Answered Nov 9, 2017

The idea is that we each have a mental lexicon, a bit like a dictionary in our heads, that stores all the words we know. A lexeme is like a headword in that dictionary. The word jump is a lexeme, for instance. The various inflected forms of jump (jumped, jumps, jumping) are not separate lexemes, but are different forms of the same lexeme, subordinate to jump.

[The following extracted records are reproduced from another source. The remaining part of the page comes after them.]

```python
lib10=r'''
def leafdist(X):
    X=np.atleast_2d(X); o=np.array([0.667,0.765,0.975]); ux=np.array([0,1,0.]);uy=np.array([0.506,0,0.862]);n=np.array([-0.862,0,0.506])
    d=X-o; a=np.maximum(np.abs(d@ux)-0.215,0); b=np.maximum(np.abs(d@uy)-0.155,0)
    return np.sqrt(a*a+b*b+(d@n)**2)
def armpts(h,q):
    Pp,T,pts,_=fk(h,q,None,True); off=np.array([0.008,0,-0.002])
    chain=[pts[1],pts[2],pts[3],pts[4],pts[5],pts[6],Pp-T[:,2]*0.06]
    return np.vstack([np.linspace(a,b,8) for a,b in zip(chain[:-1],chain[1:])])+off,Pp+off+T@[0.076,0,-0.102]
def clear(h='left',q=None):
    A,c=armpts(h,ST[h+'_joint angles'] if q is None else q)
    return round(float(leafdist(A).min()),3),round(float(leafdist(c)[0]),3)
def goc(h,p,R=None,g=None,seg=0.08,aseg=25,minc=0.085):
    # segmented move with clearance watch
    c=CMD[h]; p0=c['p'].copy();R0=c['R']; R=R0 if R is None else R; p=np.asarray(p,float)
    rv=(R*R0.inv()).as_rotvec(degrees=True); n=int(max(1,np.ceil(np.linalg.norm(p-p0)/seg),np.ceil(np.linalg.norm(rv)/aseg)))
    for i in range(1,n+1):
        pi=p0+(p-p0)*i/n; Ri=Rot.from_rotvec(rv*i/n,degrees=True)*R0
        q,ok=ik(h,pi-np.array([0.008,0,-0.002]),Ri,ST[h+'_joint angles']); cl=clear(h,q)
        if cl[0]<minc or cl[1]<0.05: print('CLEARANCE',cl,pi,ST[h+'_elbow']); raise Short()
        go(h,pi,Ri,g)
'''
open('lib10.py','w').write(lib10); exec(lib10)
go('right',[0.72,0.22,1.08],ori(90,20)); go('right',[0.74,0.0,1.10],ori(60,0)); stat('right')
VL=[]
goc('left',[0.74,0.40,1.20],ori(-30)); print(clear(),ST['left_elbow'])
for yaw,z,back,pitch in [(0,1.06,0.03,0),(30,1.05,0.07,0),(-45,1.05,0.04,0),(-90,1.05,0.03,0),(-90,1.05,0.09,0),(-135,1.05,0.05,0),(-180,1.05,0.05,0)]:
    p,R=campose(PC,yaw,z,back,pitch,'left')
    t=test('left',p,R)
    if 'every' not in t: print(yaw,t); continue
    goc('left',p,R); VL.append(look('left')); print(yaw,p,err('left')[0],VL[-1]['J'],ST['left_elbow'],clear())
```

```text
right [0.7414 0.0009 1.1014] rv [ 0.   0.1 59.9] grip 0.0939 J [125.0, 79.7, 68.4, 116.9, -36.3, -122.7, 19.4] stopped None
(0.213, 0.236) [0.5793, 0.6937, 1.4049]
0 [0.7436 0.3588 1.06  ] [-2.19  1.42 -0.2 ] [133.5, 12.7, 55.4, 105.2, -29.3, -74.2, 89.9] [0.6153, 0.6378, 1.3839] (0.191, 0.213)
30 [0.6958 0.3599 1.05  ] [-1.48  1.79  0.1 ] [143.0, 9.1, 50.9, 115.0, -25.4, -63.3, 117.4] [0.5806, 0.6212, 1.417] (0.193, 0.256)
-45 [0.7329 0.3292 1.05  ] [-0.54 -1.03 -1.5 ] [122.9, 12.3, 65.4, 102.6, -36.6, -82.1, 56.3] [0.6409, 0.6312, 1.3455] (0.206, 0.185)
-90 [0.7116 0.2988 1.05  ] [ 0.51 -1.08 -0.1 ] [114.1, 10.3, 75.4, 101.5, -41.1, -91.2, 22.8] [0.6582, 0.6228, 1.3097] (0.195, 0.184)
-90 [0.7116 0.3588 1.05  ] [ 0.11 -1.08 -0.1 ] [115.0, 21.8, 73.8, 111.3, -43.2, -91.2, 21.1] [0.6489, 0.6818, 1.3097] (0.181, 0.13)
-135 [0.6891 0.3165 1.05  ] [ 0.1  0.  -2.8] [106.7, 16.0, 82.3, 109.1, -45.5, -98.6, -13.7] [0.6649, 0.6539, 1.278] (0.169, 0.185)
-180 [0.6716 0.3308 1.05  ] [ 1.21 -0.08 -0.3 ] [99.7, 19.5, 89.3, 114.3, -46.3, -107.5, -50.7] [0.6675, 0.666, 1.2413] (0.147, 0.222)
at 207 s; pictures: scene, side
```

A lexeme consists of morphemes. Sometimes the default form of a lexeme consists of a single morpheme – jump is an example. However, the subordinate inflected forms jumped, jumps, jumping consist of two morphemes each: jump plus a suffix (-ed, -s, or -ing). (Sometimes morphemes have subordinate variant forms, by the way; the past tense suffix -ed varies in pronunciation depending on the preceding sound; these different variants are not separate morphemes, but are forms of the same past-tense morpheme.)

Sometimes the headword itself consists of multiple morphemes. This occurs when you have a word that behaves as a separate word in its own right, but is constructed out of other morphemes. Headword would be an example; it consists of the morphemes headand word, but we can assume that it’s stored as a separate entry in the mental lexicon, rather than as a subordinate form of head or word.

There is some theoretical debate about what words constitute separate lexemes, and what are constructed on the fly by combining morphemes, and clever psycholinguistic experiments have been devised to try to answer this question.